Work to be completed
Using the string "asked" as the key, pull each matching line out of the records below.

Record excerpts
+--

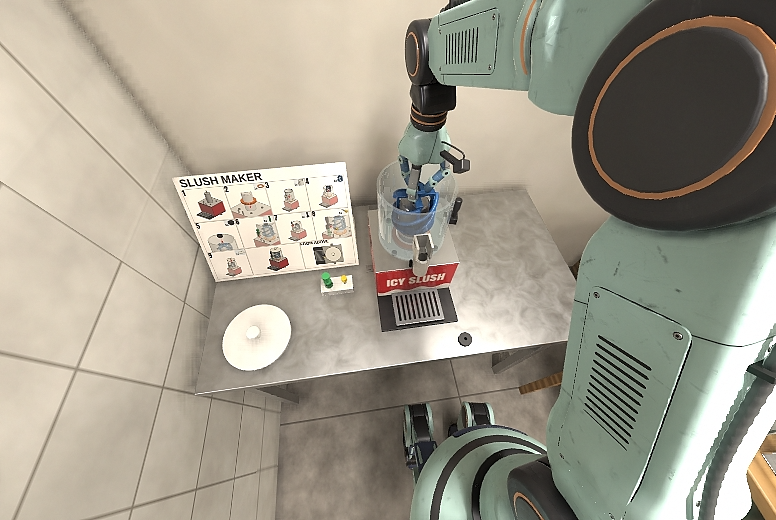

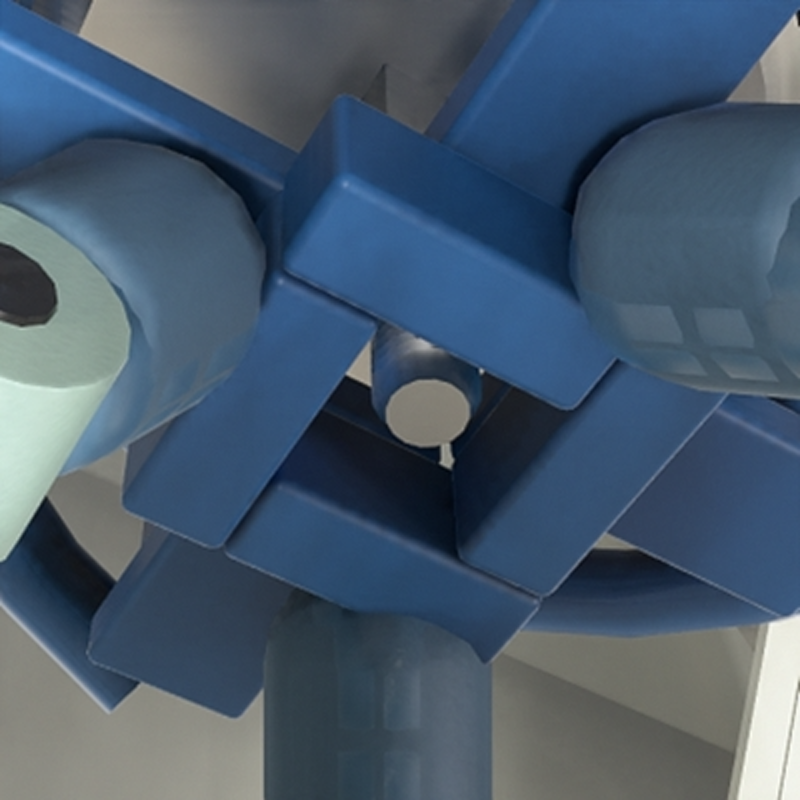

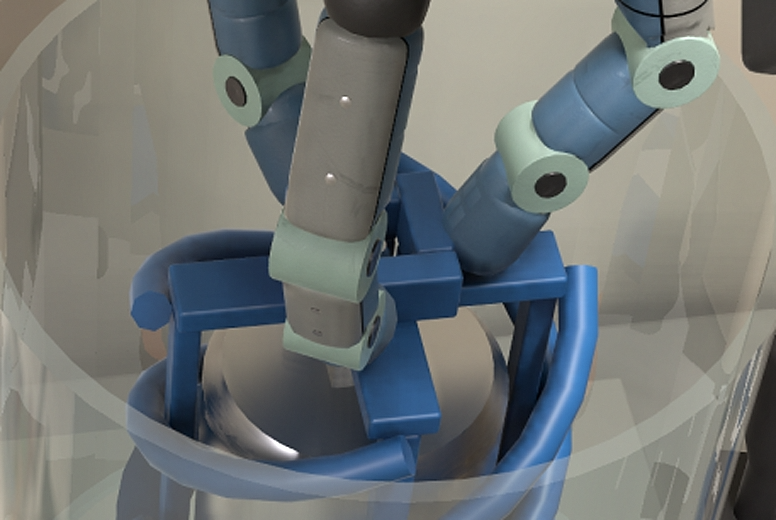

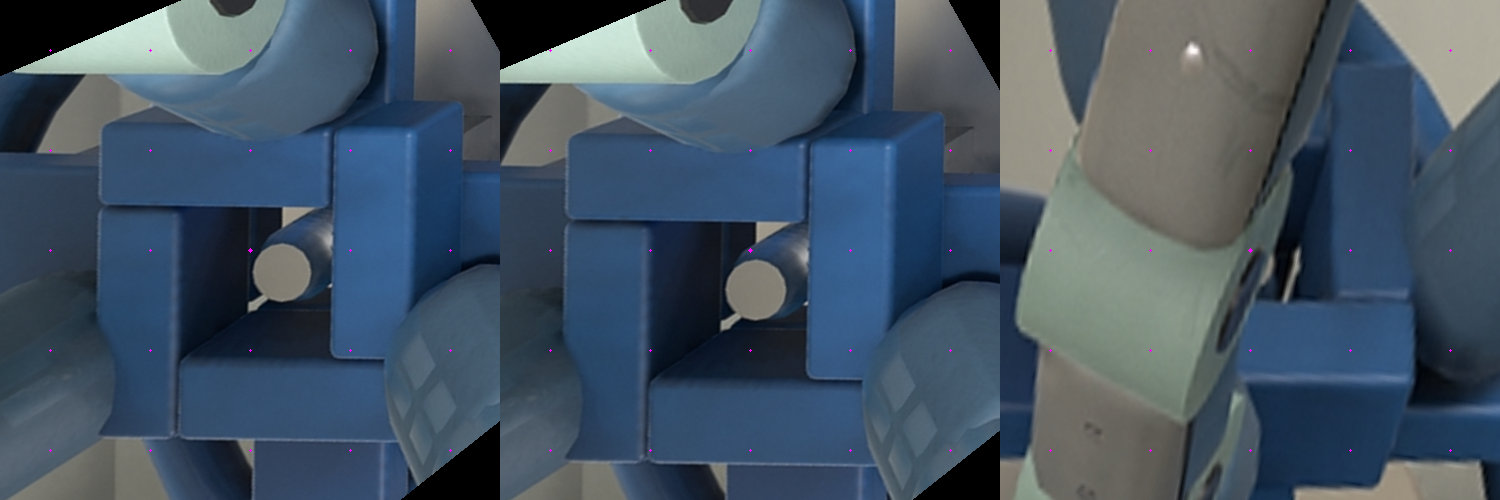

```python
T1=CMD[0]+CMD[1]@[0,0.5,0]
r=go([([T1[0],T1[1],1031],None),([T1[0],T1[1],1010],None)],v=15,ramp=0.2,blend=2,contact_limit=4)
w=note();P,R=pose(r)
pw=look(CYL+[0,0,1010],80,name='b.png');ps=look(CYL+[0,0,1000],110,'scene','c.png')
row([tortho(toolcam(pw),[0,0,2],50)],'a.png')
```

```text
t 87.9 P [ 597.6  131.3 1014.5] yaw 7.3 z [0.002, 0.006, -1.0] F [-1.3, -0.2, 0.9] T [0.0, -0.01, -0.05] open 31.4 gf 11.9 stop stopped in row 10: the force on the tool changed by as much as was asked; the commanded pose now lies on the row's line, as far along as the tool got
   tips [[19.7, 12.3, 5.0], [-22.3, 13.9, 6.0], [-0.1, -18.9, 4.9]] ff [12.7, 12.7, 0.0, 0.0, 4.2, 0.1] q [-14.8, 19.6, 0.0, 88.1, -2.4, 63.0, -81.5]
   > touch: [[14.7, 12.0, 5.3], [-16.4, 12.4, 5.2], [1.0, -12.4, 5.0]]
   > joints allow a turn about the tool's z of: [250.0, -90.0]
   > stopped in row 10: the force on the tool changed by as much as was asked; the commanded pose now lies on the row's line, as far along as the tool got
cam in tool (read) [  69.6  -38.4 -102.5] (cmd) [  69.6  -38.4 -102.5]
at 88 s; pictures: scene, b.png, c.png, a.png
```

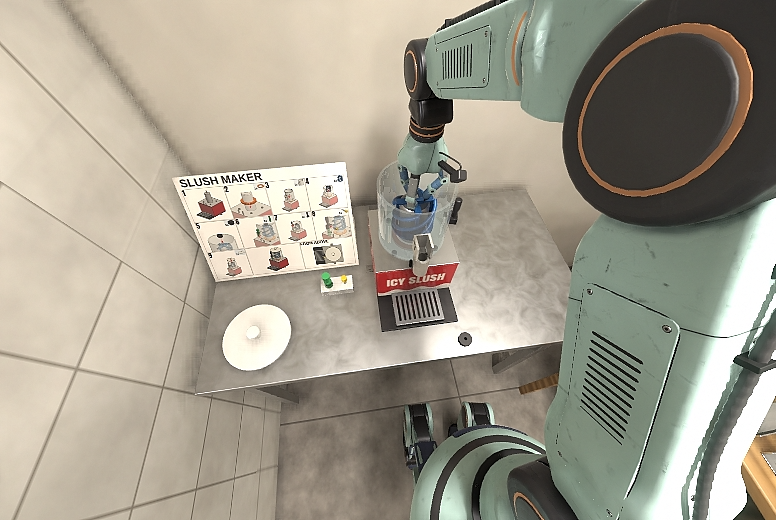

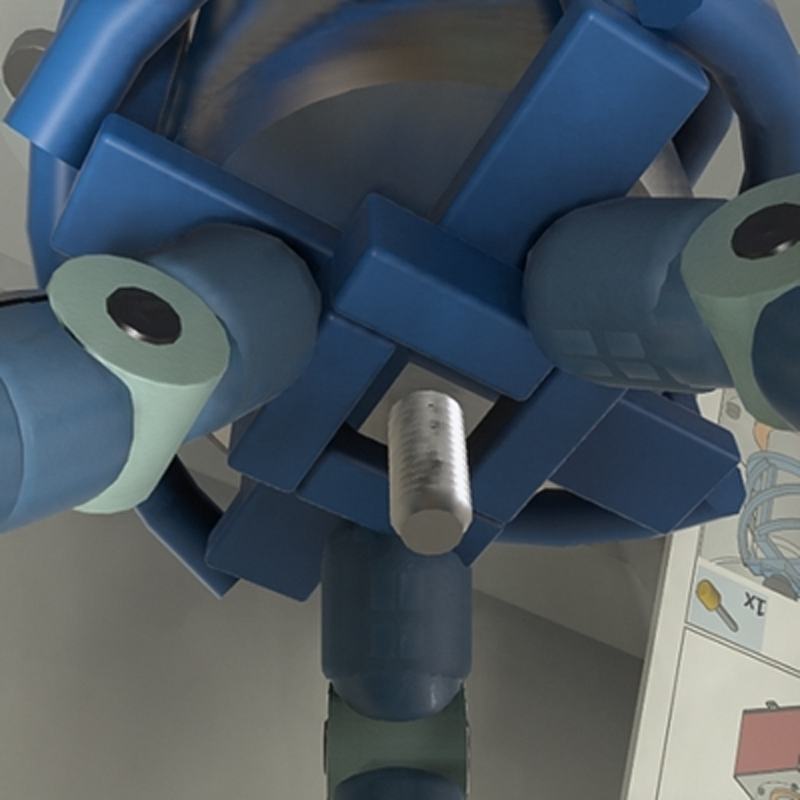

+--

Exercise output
t 87.9 P [ 597.6  131.3 1014.5] yaw 7.3 z [0.002, 0.006, -1.0] F [-1.3, -0.2, 0.9] T [0.0, -0.01, -0.05] open 31.4 gf 11.9 stop stopped in row 10: the force on the tool changed by as much as was asked; the commanded pose now lies on the row's line, as far along as the tool got
   > stopped in row 10: the force on the tool changed by as much as was asked; the commanded pose now lies on the row's line, as far along as the tool got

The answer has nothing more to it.